Ecco che di nuovo la mia fiducia nella capacità degli strumenti di misurazione di tipo aziendalistico e finanziario di applicarsi al calcio è tornata a scemare… Ma torniamo alla nostra impresa calcistica: abbiamo quindi capito che il parco giocatori rappresenta l’asset produttivo per eccellenza; ed infatti, se prendiamo il bilancio di una società calcistica, troviamo i giocatori iscritti fra le immobilizzazioni immateriali (come diritto allo sfruttamento delle loro prestazioni sportive): essi vengono acquistati ad un certo prezzo ed ammortizzati su un numero di anni pari al loro contratto; quindi la componente di conto economico di un dato esercizio del parco giocatori di una squadra è duplice: l’ammortamento del costo di acquisto e l’ingaggio.

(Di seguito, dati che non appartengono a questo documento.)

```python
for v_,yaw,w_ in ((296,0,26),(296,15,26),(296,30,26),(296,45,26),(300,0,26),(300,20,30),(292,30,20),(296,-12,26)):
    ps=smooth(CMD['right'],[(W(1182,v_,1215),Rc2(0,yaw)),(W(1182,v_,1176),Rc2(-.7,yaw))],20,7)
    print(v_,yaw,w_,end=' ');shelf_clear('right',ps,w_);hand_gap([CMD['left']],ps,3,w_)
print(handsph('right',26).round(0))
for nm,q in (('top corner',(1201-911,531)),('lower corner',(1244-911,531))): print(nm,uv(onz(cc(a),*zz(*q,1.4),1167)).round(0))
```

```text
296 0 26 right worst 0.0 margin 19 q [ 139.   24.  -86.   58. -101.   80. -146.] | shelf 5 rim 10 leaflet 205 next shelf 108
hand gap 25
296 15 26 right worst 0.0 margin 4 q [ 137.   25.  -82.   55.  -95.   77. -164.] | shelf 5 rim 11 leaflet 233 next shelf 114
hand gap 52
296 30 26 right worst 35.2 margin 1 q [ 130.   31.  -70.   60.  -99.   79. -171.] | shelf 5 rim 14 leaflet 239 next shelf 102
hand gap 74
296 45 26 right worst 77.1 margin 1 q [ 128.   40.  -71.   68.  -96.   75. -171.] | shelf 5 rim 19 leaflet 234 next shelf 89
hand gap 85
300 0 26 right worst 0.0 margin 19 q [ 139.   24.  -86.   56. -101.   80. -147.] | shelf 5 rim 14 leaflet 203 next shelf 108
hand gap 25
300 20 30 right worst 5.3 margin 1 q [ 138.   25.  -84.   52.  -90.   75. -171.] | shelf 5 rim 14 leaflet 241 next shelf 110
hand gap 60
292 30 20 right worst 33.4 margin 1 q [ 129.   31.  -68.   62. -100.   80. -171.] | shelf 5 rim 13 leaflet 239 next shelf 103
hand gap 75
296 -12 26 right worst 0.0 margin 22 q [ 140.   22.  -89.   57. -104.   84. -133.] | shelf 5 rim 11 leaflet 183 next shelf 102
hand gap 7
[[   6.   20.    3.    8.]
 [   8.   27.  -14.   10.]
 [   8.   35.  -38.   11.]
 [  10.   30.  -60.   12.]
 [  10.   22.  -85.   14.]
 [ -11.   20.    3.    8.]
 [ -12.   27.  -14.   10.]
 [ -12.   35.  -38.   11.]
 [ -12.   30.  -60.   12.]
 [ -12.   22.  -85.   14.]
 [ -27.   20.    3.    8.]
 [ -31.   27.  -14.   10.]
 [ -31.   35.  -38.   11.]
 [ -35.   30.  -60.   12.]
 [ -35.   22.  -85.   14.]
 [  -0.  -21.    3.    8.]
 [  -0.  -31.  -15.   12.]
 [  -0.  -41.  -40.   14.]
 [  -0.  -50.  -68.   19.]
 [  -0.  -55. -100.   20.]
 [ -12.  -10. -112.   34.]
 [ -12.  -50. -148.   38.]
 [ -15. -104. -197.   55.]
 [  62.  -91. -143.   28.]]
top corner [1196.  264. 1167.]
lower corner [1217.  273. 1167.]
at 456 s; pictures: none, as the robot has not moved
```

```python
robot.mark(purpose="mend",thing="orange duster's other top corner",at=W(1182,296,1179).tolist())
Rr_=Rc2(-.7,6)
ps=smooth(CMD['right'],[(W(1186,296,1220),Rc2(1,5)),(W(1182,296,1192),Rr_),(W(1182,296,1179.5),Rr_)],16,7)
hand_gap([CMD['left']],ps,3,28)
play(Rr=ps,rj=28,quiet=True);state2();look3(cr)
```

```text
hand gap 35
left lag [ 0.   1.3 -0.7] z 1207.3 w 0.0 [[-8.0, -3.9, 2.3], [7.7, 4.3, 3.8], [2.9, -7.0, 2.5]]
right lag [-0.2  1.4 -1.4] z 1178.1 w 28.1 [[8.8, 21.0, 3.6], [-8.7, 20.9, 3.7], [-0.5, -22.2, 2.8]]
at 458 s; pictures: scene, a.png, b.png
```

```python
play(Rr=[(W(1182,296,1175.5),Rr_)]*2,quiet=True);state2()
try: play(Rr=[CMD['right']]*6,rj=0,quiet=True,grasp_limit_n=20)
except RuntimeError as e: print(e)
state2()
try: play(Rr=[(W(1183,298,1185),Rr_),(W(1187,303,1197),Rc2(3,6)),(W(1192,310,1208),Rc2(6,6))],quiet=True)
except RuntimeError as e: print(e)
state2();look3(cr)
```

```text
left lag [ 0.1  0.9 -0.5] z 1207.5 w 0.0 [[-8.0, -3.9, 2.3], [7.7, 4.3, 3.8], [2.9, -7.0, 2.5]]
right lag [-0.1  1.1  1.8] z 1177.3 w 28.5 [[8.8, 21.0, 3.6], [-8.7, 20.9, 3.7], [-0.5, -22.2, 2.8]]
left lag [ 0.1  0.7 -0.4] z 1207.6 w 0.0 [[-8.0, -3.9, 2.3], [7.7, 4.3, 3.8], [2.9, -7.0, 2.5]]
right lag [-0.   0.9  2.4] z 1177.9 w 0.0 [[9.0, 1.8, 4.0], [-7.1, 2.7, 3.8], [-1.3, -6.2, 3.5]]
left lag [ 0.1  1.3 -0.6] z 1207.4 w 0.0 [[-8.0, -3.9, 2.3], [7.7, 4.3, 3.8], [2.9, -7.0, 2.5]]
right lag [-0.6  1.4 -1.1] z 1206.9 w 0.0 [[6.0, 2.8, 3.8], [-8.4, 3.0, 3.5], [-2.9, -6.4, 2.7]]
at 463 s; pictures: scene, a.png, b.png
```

Anche su queste dinamiche, la finanziarizzazione è venuta in soccorso (sempre che la finanza possa soccorrere qualcosa, di per sé… ma questo è un altro discorso) introducendo spesso forme innovative di acquisizione dei diritti sportivi dei giocatori: un caso è stato quello di Juan Cuadrado, acquisito definitivamente dalla Juve (il Chelsea era la squadra che lo deteneva) con un formula in tutto e per tutto simile ad un “leasing”: una sorta di pagamento rateale con un riscatto finale.
Sullo stesso filone, su tutta una serie di ricavi delle società calcistiche, si sono montate operazioni finanziaria tipiche di altre società industriali e qui il parallelo più calzante è a mio parere quello con le società del lusso, che spesso procedono a politiche di licensing del loro marchio e poi, molto spesso, sono solite cartolarizzare i flussi futuri monetizzando finanziariamente questi ricavi che hanno la caratteristica di proiettare nel tempo un flusso di ricavi, appunto, da concessione di licenze di sfruttamento in classi di marchio non gestite direttamente.
Ci sono quindi vari livelli in cui anche le società calcistiche italiane, a partire ovviamente dalle 4-5 maggiori, potranno applicare criteri di maggiore “standardizzazione” dei loro piani economico-finanziari, avvicinandosi alle dinamiche delle altre aziende produttive. Pur all’interno di molte contraddizioni (il ranking UEFA delle squadre italiane è in lenta ripresa, mentre purtroppo si deve registrare la clamorosa eliminazione dai prossimi Mondiali di Russia), quindi, il mio parere è che anche l’industria calcistica italiana stia progredendo verso una complessiva modernizzazione. Con il prossimo imprenditore che mi chiederà un consiglio, forse, sarò più possibilista!